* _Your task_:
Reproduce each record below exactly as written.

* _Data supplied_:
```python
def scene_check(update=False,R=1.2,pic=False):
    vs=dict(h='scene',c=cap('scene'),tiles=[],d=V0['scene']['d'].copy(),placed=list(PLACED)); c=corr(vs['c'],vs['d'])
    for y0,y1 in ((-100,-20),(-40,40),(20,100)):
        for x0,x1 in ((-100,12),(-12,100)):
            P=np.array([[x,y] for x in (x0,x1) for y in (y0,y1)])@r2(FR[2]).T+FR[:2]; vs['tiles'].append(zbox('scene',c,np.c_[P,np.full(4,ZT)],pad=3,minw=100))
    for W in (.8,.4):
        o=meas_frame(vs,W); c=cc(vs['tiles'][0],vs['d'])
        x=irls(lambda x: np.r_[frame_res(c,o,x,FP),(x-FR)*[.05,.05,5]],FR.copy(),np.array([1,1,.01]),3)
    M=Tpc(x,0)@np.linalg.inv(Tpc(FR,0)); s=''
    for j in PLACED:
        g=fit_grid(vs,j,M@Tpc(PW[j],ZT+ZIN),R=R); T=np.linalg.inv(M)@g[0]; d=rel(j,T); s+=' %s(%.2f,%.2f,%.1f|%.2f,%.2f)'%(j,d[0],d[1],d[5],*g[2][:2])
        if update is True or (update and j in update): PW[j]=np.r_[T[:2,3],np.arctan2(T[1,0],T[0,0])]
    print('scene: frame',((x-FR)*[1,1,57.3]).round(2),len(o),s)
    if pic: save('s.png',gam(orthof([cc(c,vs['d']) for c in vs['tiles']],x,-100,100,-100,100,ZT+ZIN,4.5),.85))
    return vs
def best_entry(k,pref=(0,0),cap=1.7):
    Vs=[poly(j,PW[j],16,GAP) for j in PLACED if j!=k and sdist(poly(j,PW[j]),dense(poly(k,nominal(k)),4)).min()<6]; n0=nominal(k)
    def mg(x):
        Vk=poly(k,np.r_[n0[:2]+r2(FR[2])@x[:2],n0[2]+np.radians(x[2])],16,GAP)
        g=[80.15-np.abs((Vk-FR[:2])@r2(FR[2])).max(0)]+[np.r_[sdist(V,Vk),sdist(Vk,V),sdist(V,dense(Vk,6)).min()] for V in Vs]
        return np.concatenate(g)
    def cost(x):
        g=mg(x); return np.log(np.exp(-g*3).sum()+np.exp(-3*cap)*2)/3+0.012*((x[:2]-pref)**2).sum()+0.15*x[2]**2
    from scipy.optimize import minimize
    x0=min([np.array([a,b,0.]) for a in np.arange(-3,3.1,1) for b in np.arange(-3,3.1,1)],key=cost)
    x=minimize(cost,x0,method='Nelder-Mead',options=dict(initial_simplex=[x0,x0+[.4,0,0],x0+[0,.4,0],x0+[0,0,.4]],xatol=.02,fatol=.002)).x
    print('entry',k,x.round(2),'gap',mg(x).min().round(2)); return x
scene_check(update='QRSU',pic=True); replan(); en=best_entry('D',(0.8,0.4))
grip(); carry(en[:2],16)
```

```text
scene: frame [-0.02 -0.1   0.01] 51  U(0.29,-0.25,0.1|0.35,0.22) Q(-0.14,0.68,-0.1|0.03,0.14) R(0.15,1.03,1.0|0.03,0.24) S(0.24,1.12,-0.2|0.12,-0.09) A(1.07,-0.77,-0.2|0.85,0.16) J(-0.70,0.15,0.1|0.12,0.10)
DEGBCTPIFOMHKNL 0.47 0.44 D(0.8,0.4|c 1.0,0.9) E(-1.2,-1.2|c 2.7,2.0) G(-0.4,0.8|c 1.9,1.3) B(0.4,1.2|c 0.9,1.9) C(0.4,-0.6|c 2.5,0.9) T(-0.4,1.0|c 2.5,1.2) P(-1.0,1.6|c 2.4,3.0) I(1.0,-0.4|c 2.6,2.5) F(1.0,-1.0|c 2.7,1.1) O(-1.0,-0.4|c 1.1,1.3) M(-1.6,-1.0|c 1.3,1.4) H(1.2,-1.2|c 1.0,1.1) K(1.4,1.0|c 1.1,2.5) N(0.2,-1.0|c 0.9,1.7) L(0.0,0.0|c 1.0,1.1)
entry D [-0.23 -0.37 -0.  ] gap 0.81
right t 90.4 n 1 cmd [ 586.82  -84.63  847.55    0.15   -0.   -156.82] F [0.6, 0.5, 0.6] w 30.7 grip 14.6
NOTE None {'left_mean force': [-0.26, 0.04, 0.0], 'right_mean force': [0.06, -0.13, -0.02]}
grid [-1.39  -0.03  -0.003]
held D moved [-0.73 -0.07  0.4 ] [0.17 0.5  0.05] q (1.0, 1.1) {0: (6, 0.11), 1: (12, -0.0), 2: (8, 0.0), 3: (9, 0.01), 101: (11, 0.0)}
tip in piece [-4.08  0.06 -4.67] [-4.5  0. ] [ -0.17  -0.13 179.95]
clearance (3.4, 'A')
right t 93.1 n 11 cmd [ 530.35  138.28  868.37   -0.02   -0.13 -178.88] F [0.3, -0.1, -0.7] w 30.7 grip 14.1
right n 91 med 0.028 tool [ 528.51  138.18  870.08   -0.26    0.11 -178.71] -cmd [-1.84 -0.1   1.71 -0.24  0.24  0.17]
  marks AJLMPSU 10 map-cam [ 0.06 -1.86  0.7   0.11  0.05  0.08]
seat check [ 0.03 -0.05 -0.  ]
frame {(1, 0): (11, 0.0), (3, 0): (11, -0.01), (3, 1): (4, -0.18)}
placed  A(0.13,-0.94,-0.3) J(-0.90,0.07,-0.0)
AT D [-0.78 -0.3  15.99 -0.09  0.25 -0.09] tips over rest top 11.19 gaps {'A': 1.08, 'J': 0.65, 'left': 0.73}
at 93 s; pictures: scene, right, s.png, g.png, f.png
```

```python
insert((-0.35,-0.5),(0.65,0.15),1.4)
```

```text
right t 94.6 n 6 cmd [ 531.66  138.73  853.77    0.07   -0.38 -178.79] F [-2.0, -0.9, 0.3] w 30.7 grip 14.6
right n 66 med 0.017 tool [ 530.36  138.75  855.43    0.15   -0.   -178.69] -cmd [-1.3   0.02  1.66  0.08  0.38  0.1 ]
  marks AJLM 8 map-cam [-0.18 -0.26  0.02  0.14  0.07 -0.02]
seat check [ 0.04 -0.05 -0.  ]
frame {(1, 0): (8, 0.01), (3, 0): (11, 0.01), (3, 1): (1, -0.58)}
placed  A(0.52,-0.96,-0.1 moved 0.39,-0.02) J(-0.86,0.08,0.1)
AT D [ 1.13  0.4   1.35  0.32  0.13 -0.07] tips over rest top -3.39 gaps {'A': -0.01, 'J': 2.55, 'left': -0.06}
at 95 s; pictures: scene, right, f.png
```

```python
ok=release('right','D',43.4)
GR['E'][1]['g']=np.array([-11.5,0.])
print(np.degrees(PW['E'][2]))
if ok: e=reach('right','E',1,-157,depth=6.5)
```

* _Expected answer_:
```python
def scene_check(update=False,R=1.2,pic=False):
    vs=dict(h='scene',c=cap('scene'),tiles=[],d=V0['scene']['d'].copy(),placed=list(PLACED)); c=corr(vs['c'],vs['d'])
    for y0,y1 in ((-100,-20),(-40,40),(20,100)):
        for x0,x1 in ((-100,12),(-12,100)):
            P=np.array([[x,y] for x in (x0,x1) for y in (y0,y1)])@r2(FR[2]).T+FR[:2]; vs['tiles'].append(zbox('scene',c,np.c_[P,np.full(4,ZT)],pad=3,minw=100))
    for W in (.8,.4):
        o=meas_frame(vs,W); c=cc(vs['tiles'][0],vs['d'])
        x=irls(lambda x: np.r_[frame_res(c,o,x,FP),(x-FR)*[.05,.05,5]],FR.copy(),np.array([1,1,.01]),3)
    M=Tpc(x,0)@np.linalg.inv(Tpc(FR,0)); s=''
    for j in PLACED:
        g=fit_grid(vs,j,M@Tpc(PW[j],ZT+ZIN),R=R); T=np.linalg.inv(M)@g[0]; d=rel(j,T); s+=' %s(%.2f,%.2f,%.1f|%.2f,%.2f)'%(j,d[0],d[1],d[5],*g[2][:2])
        if update is True or (update and j in update): PW[j]=np.r_[T[:2,3],np.arctan2(T[1,0],T[0,0])]
    print('scene: frame',((x-FR)*[1,1,57.3]).round(2),len(o),s)
    if pic: save('s.png',gam(orthof([cc(c,vs['d']) for c in vs['tiles']],x,-100,100,-100,100,ZT+ZIN,4.5),.85))
    return vs
def best_entry(k,pref=(0,0),cap=1.7):
    Vs=[poly(j,PW[j],16,GAP) for j in PLACED if j!=k and sdist(poly(j,PW[j]),dense(poly(k,nominal(k)),4)).min()<6]; n0=nominal(k)
    def mg(x):
        Vk=poly(k,np.r_[n0[:2]+r2(FR[2])@x[:2],n0[2]+np.radians(x[2])],16,GAP)
        g=[80.15-np.abs((Vk-FR[:2])@r2(FR[2])).max(0)]+[np.r_[sdist(V,Vk),sdist(Vk,V),sdist(V,dense(Vk,6)).min()] for V in Vs]
        return np.concatenate(g)
    def cost(x):
        g=mg(x); return np.log(np.exp(-g*3).sum()+np.exp(-3*cap)*2)/3+0.012*((x[:2]-pref)**2).sum()+0.15*x[2]**2
    from scipy.optimize import minimize
    x0=min([np.array([a,b,0.]) for a in np.arange(-3,3.1,1) for b in np.arange(-3,3.1,1)],key=cost)
    x=minimize(cost,x0,method='Nelder-Mead',options=dict(initial_simplex=[x0,x0+[.4,0,0],x0+[0,.4,0],x0+[0,0,.4]],xatol=.02,fatol=.002)).x
    print('entry',k,x.round(2),'gap',mg(x).min().round(2)); return x
scene_check(update='QRSU',pic=True); replan(); en=best_entry('D',(0.8,0.4))
grip(); carry(en[:2],16)
```

```text
scene: frame [-0.02 -0.1   0.01] 51  U(0.29,-0.25,0.1|0.35,0.22) Q(-0.14,0.68,-0.1|0.03,0.14) R(0.15,1.03,1.0|0.03,0.24) S(0.24,1.12,-0.2|0.12,-0.09) A(1.07,-0.77,-0.2|0.85,0.16) J(-0.70,0.15,0.1|0.12,0.10)
DEGBCTPIFOMHKNL 0.47 0.44 D(0.8,0.4|c 1.0,0.9) E(-1.2,-1.2|c 2.7,2.0) G(-0.4,0.8|c 1.9,1.3) B(0.4,1.2|c 0.9,1.9) C(0.4,-0.6|c 2.5,0.9) T(-0.4,1.0|c 2.5,1.2) P(-1.0,1.6|c 2.4,3.0) I(1.0,-0.4|c 2.6,2.5) F(1.0,-1.0|c 2.7,1.1) O(-1.0,-0.4|c 1.1,1.3) M(-1.6,-1.0|c 1.3,1.4) H(1.2,-1.2|c 1.0,1.1) K(1.4,1.0|c 1.1,2.5) N(0.2,-1.0|c 0.9,1.7) L(0.0,0.0|c 1.0,1.1)
entry D [-0.23 -0.37 -0.  ] gap 0.81
right t 90.4 n 1 cmd [ 586.82  -84.63  847.55    0.15   -0.   -156.82] F [0.6, 0.5, 0.6] w 30.7 grip 14.6
NOTE None {'left_mean force': [-0.26, 0.04, 0.0], 'right_mean force': [0.06, -0.13, -0.02]}
grid [-1.39  -0.03  -0.003]
held D moved [-0.73 -0.07  0.4 ] [0.17 0.5  0.05] q (1.0, 1.1) {0: (6, 0.11), 1: (12, -0.0), 2: (8, 0.0), 3: (9, 0.01), 101: (11, 0.0)}
tip in piece [-4.08  0.06 -4.67] [-4.5  0. ] [ -0.17  -0.13 179.95]
clearance (3.4, 'A')
right t 93.1 n 11 cmd [ 530.35  138.28  868.37   -0.02   -0.13 -178.88] F [0.3, -0.1, -0.7] w 30.7 grip 14.1
right n 91 med 0.028 tool [ 528.51  138.18  870.08   -0.26    0.11 -178.71] -cmd [-1.84 -0.1   1.71 -0.24  0.24  0.17]
  marks AJLMPSU 10 map-cam [ 0.06 -1.86  0.7   0.11  0.05  0.08]
seat check [ 0.03 -0.05 -0.  ]
frame {(1, 0): (11, 0.0), (3, 0): (11, -0.01), (3, 1): (4, -0.18)}
placed  A(0.13,-0.94,-0.3) J(-0.90,0.07,-0.0)
AT D [-0.78 -0.3  15.99 -0.09  0.25 -0.09] tips over rest top 11.19 gaps {'A': 1.08, 'J': 0.65, 'left': 0.73}
at 93 s; pictures: scene, right, s.png, g.png, f.png
```

```python
insert((-0.35,-0.5),(0.65,0.15),1.4)
```

```text
right t 94.6 n 6 cmd [ 531.66  138.73  853.77    0.07   -0.38 -178.79] F [-2.0, -0.9, 0.3] w 30.7 grip 14.6
right n 66 med 0.017 tool [ 530.36  138.75  855.43    0.15   -0.   -178.69] -cmd [-1.3   0.02  1.66  0.08  0.38  0.1 ]
  marks AJLM 8 map-cam [-0.18 -0.26  0.02  0.14  0.07 -0.02]
seat check [ 0.04 -0.05 -0.  ]
frame {(1, 0): (8, 0.01), (3, 0): (11, 0.01), (3, 1): (1, -0.58)}
placed  A(0.52,-0.96,-0.1 moved 0.39,-0.02) J(-0.86,0.08,0.1)
AT D [ 1.13  0.4   1.35  0.32  0.13 -0.07] tips over rest top -3.39 gaps {'A': -0.01, 'J': 2.55, 'left': -0.06}
at 95 s; pictures: scene, right, f.png
```

```python
ok=release('right','D',43.4)
GR['E'][1]['g']=np.array([-11.5,0.])
print(np.degrees(PW['E'][2]))
if ok: e=reach('right','E',1,-157,depth=6.5)
```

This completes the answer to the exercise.